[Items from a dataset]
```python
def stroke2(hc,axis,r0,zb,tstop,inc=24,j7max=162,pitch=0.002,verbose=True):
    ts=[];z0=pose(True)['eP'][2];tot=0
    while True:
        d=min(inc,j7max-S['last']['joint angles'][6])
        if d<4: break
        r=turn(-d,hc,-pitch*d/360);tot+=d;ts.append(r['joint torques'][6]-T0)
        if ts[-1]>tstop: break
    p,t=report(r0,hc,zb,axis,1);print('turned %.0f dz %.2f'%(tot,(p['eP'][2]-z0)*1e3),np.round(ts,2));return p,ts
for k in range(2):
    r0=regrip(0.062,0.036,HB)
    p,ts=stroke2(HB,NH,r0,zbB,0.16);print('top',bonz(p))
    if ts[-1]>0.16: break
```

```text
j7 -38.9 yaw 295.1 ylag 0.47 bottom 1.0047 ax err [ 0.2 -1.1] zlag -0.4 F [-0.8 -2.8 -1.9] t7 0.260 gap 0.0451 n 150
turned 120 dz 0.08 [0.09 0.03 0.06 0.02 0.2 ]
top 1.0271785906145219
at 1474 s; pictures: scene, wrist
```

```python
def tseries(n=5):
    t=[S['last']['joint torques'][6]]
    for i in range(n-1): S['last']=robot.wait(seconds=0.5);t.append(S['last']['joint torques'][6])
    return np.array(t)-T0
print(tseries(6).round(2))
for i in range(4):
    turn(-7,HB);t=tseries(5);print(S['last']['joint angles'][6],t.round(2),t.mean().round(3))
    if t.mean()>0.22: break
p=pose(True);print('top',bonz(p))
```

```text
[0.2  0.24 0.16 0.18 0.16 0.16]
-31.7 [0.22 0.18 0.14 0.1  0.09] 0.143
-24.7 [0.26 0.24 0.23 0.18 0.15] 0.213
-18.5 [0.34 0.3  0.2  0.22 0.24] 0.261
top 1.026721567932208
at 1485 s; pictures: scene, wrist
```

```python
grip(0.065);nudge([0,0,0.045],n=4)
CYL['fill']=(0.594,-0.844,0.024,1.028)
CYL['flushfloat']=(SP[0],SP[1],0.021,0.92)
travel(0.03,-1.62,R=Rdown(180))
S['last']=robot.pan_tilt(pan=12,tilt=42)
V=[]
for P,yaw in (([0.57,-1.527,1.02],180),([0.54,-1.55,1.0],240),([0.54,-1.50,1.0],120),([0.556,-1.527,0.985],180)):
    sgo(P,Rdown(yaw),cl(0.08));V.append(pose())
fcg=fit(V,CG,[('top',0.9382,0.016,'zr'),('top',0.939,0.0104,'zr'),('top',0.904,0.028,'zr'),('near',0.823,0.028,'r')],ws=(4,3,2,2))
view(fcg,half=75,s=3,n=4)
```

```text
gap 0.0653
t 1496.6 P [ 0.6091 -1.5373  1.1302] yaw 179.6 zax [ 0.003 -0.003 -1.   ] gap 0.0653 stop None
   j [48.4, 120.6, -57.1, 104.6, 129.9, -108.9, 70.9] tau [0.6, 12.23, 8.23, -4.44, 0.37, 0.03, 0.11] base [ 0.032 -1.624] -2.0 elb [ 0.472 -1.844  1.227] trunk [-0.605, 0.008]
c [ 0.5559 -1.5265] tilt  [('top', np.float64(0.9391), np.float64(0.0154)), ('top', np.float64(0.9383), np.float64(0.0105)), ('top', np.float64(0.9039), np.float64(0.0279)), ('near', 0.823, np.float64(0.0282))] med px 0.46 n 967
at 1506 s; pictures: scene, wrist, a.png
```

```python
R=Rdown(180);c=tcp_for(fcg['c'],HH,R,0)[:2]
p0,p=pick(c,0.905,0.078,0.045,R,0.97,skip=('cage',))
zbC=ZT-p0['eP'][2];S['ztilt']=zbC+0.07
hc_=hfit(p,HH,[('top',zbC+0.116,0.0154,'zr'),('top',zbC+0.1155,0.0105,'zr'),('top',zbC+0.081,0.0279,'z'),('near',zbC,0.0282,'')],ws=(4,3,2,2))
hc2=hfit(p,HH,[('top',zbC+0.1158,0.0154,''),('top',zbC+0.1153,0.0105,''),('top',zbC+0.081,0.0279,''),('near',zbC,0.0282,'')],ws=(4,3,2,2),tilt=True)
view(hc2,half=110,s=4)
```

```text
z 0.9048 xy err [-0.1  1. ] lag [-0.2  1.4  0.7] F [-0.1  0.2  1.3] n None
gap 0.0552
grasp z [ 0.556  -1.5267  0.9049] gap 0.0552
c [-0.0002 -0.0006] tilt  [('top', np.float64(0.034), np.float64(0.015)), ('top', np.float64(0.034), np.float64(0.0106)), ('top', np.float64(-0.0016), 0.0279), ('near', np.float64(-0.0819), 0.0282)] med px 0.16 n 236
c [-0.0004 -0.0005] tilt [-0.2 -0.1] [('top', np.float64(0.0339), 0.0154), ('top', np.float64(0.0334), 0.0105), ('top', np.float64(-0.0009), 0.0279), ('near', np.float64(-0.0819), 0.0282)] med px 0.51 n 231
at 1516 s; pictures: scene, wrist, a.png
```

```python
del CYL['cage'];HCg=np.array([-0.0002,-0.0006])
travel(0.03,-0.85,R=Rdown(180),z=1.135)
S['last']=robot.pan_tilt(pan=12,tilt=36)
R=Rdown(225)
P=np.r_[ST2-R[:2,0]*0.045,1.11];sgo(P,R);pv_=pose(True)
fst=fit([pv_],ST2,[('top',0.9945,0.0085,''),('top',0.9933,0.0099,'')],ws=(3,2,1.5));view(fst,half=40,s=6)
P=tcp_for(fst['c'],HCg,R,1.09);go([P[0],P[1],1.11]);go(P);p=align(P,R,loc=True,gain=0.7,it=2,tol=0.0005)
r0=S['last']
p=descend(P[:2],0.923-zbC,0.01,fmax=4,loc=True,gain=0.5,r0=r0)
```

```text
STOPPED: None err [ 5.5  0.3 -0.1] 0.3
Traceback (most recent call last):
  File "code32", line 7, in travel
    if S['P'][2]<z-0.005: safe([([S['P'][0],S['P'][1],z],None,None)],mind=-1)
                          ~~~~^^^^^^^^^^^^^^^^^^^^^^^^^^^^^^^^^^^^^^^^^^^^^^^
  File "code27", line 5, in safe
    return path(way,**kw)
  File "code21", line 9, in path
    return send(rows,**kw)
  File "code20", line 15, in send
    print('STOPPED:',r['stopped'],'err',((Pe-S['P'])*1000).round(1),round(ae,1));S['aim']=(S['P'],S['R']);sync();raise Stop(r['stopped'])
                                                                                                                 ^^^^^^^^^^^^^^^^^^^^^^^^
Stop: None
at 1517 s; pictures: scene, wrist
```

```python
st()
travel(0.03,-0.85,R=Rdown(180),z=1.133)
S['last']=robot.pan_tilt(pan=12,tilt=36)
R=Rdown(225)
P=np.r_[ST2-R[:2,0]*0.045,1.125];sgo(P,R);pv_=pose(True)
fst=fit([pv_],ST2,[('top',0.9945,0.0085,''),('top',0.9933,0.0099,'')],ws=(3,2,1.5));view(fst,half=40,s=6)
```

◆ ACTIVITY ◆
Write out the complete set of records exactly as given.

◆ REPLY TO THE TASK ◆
```python
def stroke2(hc,axis,r0,zb,tstop,inc=24,j7max=162,pitch=0.002,verbose=True):
    ts=[];z0=pose(True)['eP'][2];tot=0
    while True:
        d=min(inc,j7max-S['last']['joint angles'][6])
        if d<4: break
        r=turn(-d,hc,-pitch*d/360);tot+=d;ts.append(r['joint torques'][6]-T0)
        if ts[-1]>tstop: break
    p,t=report(r0,hc,zb,axis,1);print('turned %.0f dz %.2f'%(tot,(p['eP'][2]-z0)*1e3),np.round(ts,2));return p,ts
for k in range(2):
    r0=regrip(0.062,0.036,HB)
    p,ts=stroke2(HB,NH,r0,zbB,0.16);print('top',bonz(p))
    if ts[-1]>0.16: break
```

```text
j7 -38.9 yaw 295.1 ylag 0.47 bottom 1.0047 ax err [ 0.2 -1.1] zlag -0.4 F [-0.8 -2.8 -1.9] t7 0.260 gap 0.0451 n 150
turned 120 dz 0.08 [0.09 0.03 0.06 0.02 0.2 ]
top 1.0271785906145219
at 1474 s; pictures: scene, wrist
```

```python
def tseries(n=5):
    t=[S['last']['joint torques'][6]]
    for i in range(n-1): S['last']=robot.wait(seconds=0.5);t.append(S['last']['joint torques'][6])
    return np.array(t)-T0
print(tseries(6).round(2))
for i in range(4):
    turn(-7,HB);t=tseries(5);print(S['last']['joint angles'][6],t.round(2),t.mean().round(3))
    if t.mean()>0.22: break
p=pose(True);print('top',bonz(p))
```

```text
[0.2  0.24 0.16 0.18 0.16 0.16]
-31.7 [0.22 0.18 0.14 0.1  0.09] 0.143
-24.7 [0.26 0.24 0.23 0.18 0.15] 0.213
-18.5 [0.34 0.3  0.2  0.22 0.24] 0.261
top 1.026721567932208
at 1485 s; pictures: scene, wrist
```

```python
grip(0.065);nudge([0,0,0.045],n=4)
CYL['fill']=(0.594,-0.844,0.024,1.028)
CYL['flushfloat']=(SP[0],SP[1],0.021,0.92)
travel(0.03,-1.62,R=Rdown(180))
S['last']=robot.pan_tilt(pan=12,tilt=42)
V=[]
for P,yaw in (([0.57,-1.527,1.02],180),([0.54,-1.55,1.0],240),([0.54,-1.50,1.0],120),([0.556,-1.527,0.985],180)):
    sgo(P,Rdown(yaw),cl(0.08));V.append(pose())
fcg=fit(V,CG,[('top',0.9382,0.016,'zr'),('top',0.939,0.0104,'zr'),('top',0.904,0.028,'zr'),('near',0.823,0.028,'r')],ws=(4,3,2,2))
view(fcg,half=75,s=3,n=4)
```

```text
gap 0.0653
t 1496.6 P [ 0.6091 -1.5373  1.1302] yaw 179.6 zax [ 0.003 -0.003 -1.   ] gap 0.0653 stop None
   j [48.4, 120.6, -57.1, 104.6, 129.9, -108.9, 70.9] tau [0.6, 12.23, 8.23, -4.44, 0.37, 0.03, 0.11] base [ 0.032 -1.624] -2.0 elb [ 0.472 -1.844  1.227] trunk [-0.605, 0.008]
c [ 0.5559 -1.5265] tilt  [('top', np.float64(0.9391), np.float64(0.0154)), ('top', np.float64(0.9383), np.float64(0.0105)), ('top', np.float64(0.9039), np.float64(0.0279)), ('near', 0.823, np.float64(0.0282))] med px 0.46 n 967
at 1506 s; pictures: scene, wrist, a.png
```

```python
R=Rdown(180);c=tcp_for(fcg['c'],HH,R,0)[:2]
p0,p=pick(c,0.905,0.078,0.045,R,0.97,skip=('cage',))
zbC=ZT-p0['eP'][2];S['ztilt']=zbC+0.07
hc_=hfit(p,HH,[('top',zbC+0.116,0.0154,'zr'),('top',zbC+0.1155,0.0105,'zr'),('top',zbC+0.081,0.0279,'z'),('near',zbC,0.0282,'')],ws=(4,3,2,2))
hc2=hfit(p,HH,[('top',zbC+0.1158,0.0154,''),('top',zbC+0.1153,0.0105,''),('top',zbC+0.081,0.0279,''),('near',zbC,0.0282,'')],ws=(4,3,2,2),tilt=True)
view(hc2,half=110,s=4)
```

```text
z 0.9048 xy err [-0.1  1. ] lag [-0.2  1.4  0.7] F [-0.1  0.2  1.3] n None
gap 0.0552
grasp z [ 0.556  -1.5267  0.9049] gap 0.0552
c [-0.0002 -0.0006] tilt  [('top', np.float64(0.034), np.float64(0.015)), ('top', np.float64(0.034), np.float64(0.0106)), ('top', np.float64(-0.0016), 0.0279), ('near', np.float64(-0.0819), 0.0282)] med px 0.16 n 236
c [-0.0004 -0.0005] tilt [-0.2 -0.1] [('top', np.float64(0.0339), 0.0154), ('top', np.float64(0.0334), 0.0105), ('top', np.float64(-0.0009), 0.0279), ('near', np.float64(-0.0819), 0.0282)] med px 0.51 n 231
at 1516 s; pictures: scene, wrist, a.png
```

```python
del CYL['cage'];HCg=np.array([-0.0002,-0.0006])
travel(0.03,-0.85,R=Rdown(180),z=1.135)
S['last']=robot.pan_tilt(pan=12,tilt=36)
R=Rdown(225)
P=np.r_[ST2-R[:2,0]*0.045,1.11];sgo(P,R);pv_=pose(True)
fst=fit([pv_],ST2,[('top',0.9945,0.0085,''),('top',0.9933,0.0099,'')],ws=(3,2,1.5));view(fst,half=40,s=6)
P=tcp_for(fst['c'],HCg,R,1.09);go([P[0],P[1],1.11]);go(P);p=align(P,R,loc=True,gain=0.7,it=2,tol=0.0005)
r0=S['last']
p=descend(P[:2],0.923-zbC,0.01,fmax=4,loc=True,gain=0.5,r0=r0)
```

```text
STOPPED: None err [ 5.5  0.3 -0.1] 0.3
Traceback (most recent call last):
  File "code32", line 7, in travel
    if S['P'][2]<z-0.005: safe([([S['P'][0],S['P'][1],z],None,None)],mind=-1)
                          ~~~~^^^^^^^^^^^^^^^^^^^^^^^^^^^^^^^^^^^^^^^^^^^^^^^
  File "code27", line 5, in safe
    return path(way,**kw)
  File "code21", line 9, in path
    return send(rows,**kw)
  File "code20", line 15, in send
    print('STOPPED:',r['stopped'],'err',((Pe-S['P'])*1000).round(1),round(ae,1));S['aim']=(S['P'],S['R']);sync();raise Stop(r['stopped'])
                                                                                                                 ^^^^^^^^^^^^^^^^^^^^^^^^
Stop: None
at 1517 s; pictures: scene, wrist
```

```python
st()
travel(0.03,-0.85,R=Rdown(180),z=1.133)
S['last']=robot.pan_tilt(pan=12,tilt=36)
R=Rdown(225)
P=np.r_[ST2-R[:2,0]*0.045,1.125];sgo(P,R);pv_=pose(True)
fst=fit([pv_],ST2,[('top',0.9945,0.0085,''),('top',0.9933,0.0099,'')],ws=(3,2,1.5));view(fst,half=40,s=6)
```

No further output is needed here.